正月二十二,吉,宜开张纳财。
“除夕”好似一道分水岭,除夕之前,是冬日,过了除夕,春天就近了。
还没出正月,风已不似之前罡硬,白天日头好时,再穿棉袄竟微微有些热了。
巳时刚过,南三街一座绣房便歇了,从里面陆陆续续走出来绣娘,各自活动着颈肩和手臂,三三两两商议着去哪里用饭。
“一天吃三顿,愁都愁死了。”穿薄荷绿袄子绣娘不过十六七岁模样,身材圆润,每天最愁就是晌午这顿怎么打发。
出来做活,许多东家都是管饭,但绣房内物件精贵,最忌讳沾染油污,故而一概吃喝俱不许带进来。
“不如咱们去吃北六街孟婆子家肉丸子汤吧!”
另一个穿蓝衣提议道。
五公县是二十年前重新规划过。
当时地方官以县衙为中心将整座县城主体东西向划分为街,分南北两座半城,而那八条街也自中轴线起,分别称为南北大街、南北二街等,一直到最外围八街止。
而每条大街上,则再根据天干地支编号,如此一来,南北贯穿、东西通达,十分清晰明白。
那绿袄和剩下红衣一听便纷纷皱眉。
“忒远了些!”
“就是,况且才过了年,谁吃那油腻腻。”
“姐姐们!”途径成衣铺子时,便有几个相熟伙计站在门内调笑,“姐姐们还愁甚么,只要几位开尊口,多是人出谋划策哩!”
又有隔壁书肆、粮行等管事起哄,十分殷勤模样。
“放你娘屁!”那绿袄子小娘子冷笑着啐了口,叉腰骂道,“少在这里满嘴胡沁,再嘴里没遮没揽,老娘便去报了官,看到时候是谁没脸!”

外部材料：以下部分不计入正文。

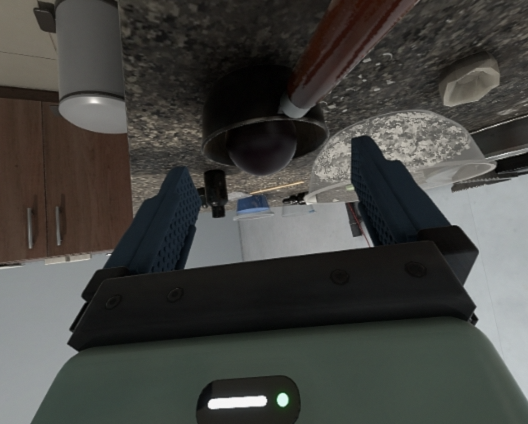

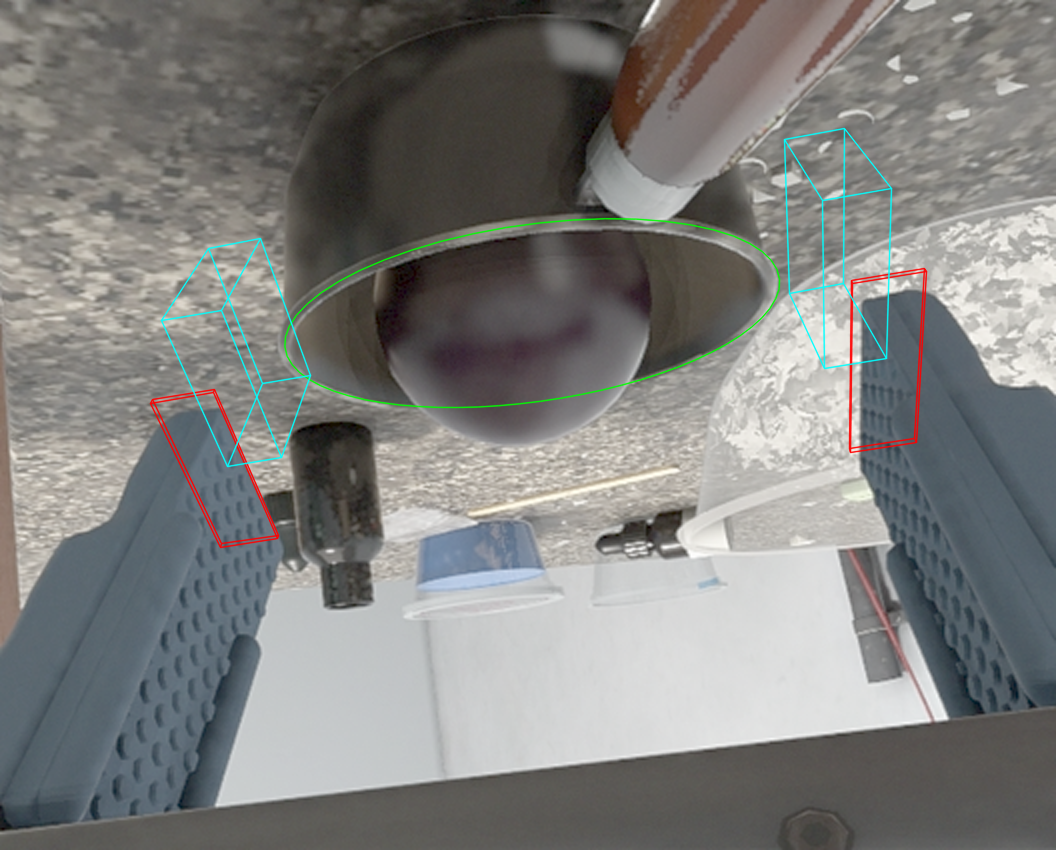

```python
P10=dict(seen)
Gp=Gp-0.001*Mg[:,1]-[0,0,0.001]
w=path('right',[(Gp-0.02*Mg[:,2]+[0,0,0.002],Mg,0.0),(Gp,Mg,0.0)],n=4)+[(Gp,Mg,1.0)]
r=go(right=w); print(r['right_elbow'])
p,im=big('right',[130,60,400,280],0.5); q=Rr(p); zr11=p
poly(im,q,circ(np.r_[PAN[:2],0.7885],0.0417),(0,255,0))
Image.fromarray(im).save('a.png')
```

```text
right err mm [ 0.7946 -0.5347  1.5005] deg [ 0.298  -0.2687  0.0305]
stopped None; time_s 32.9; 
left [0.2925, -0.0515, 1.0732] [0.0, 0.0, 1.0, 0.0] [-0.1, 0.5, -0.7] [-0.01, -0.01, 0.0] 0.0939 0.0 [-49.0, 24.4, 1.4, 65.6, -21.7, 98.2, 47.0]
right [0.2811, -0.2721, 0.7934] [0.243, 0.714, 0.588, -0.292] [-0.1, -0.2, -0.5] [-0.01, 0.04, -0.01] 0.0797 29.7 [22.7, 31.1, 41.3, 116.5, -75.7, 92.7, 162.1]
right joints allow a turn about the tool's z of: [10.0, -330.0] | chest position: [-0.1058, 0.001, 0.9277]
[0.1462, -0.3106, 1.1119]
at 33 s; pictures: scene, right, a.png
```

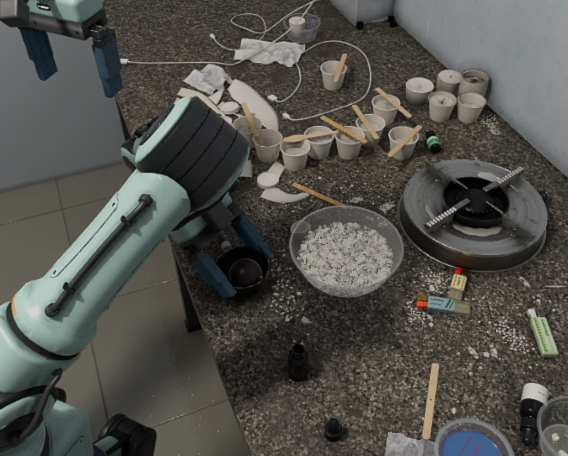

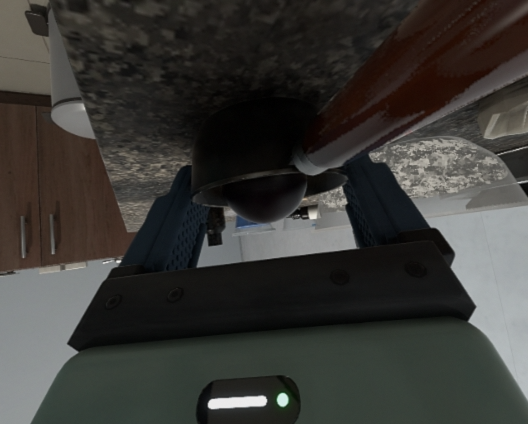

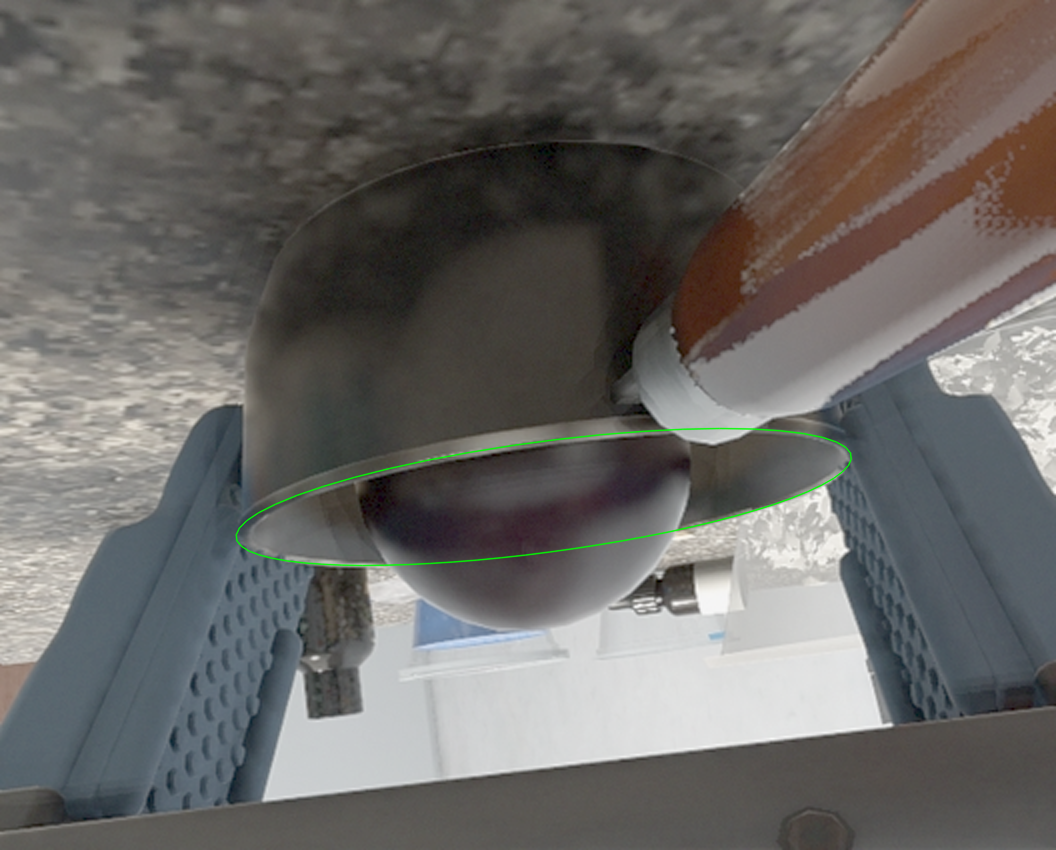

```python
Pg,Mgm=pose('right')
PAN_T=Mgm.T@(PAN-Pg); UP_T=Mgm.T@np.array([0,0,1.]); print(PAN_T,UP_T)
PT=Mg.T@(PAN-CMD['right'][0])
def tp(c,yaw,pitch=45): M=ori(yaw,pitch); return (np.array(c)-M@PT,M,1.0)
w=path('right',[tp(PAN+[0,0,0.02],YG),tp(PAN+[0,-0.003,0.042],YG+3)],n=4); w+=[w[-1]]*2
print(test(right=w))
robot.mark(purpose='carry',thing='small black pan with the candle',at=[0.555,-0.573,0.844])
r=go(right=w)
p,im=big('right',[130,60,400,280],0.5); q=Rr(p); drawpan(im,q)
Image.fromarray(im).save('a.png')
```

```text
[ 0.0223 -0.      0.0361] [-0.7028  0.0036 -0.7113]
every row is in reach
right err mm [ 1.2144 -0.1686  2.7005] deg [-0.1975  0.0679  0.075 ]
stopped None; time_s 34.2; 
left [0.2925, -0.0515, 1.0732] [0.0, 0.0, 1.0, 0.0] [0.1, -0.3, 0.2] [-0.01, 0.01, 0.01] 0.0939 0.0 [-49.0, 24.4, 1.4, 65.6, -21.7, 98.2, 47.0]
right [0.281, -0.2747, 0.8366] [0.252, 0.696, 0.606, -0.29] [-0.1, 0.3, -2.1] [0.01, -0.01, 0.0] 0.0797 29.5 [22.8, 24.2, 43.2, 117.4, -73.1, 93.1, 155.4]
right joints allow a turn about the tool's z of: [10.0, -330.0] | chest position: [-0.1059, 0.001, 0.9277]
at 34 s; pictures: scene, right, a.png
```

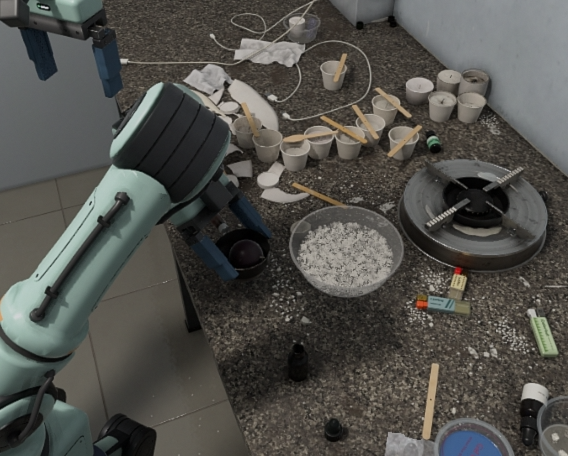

同来两个女郎也丝毫不怯,柳眉倒竖杏眼圆睁,将这群人骂得灰头土脸。
等她们走了,众人才土拨鼠似重新钻出来,望着远去背影咋舌。
“这也忒泼辣了些。”
“端烈货……我可降服不住。”
众人闻言,顿时看着大言不惭那人哄笑起来。
“还降服?你倒是想得美!别看这些小娘儿们娇娇弱弱,一双手便是宝贝!那边锦云绣坊晓得吧?听说县里几位大财主便时常从那里订衣裳穿!一个月少说也有五七两银子进账。

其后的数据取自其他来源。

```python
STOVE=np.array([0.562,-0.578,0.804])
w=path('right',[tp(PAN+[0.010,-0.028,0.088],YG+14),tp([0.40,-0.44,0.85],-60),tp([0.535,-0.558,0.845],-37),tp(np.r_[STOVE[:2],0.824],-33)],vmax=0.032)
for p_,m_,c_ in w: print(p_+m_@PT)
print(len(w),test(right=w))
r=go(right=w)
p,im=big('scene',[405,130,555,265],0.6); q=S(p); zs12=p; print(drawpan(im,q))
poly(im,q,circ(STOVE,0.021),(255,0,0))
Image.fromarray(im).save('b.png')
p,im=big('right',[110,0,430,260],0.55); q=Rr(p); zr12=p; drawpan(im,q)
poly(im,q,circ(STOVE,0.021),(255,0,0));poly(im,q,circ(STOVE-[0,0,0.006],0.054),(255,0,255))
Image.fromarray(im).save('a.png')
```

还有那绣工格外好,一两年专注一副插屏,转手卖个几百两也不是稀罕事!”
那新来一听,不住咋舌。
“乖乖,这哪里是小娘子,竟是活财神了!”
众人一听,俱都笑了。
“可不就是活财神?”
要不然大家怎么都爱热脸贴冷屁股,天天被骂也不肯放弃。
说句不好听,若谁娶了这么一位娘子,下半辈子算是有靠喽!
却说那三位小娘子熟门熟路骂完了人,才走到街边,忽听前面人群中传来清脆童声:
“师家卤,顶呱呱,吃了又吃还想它!”
三人面面相觑,这是什么?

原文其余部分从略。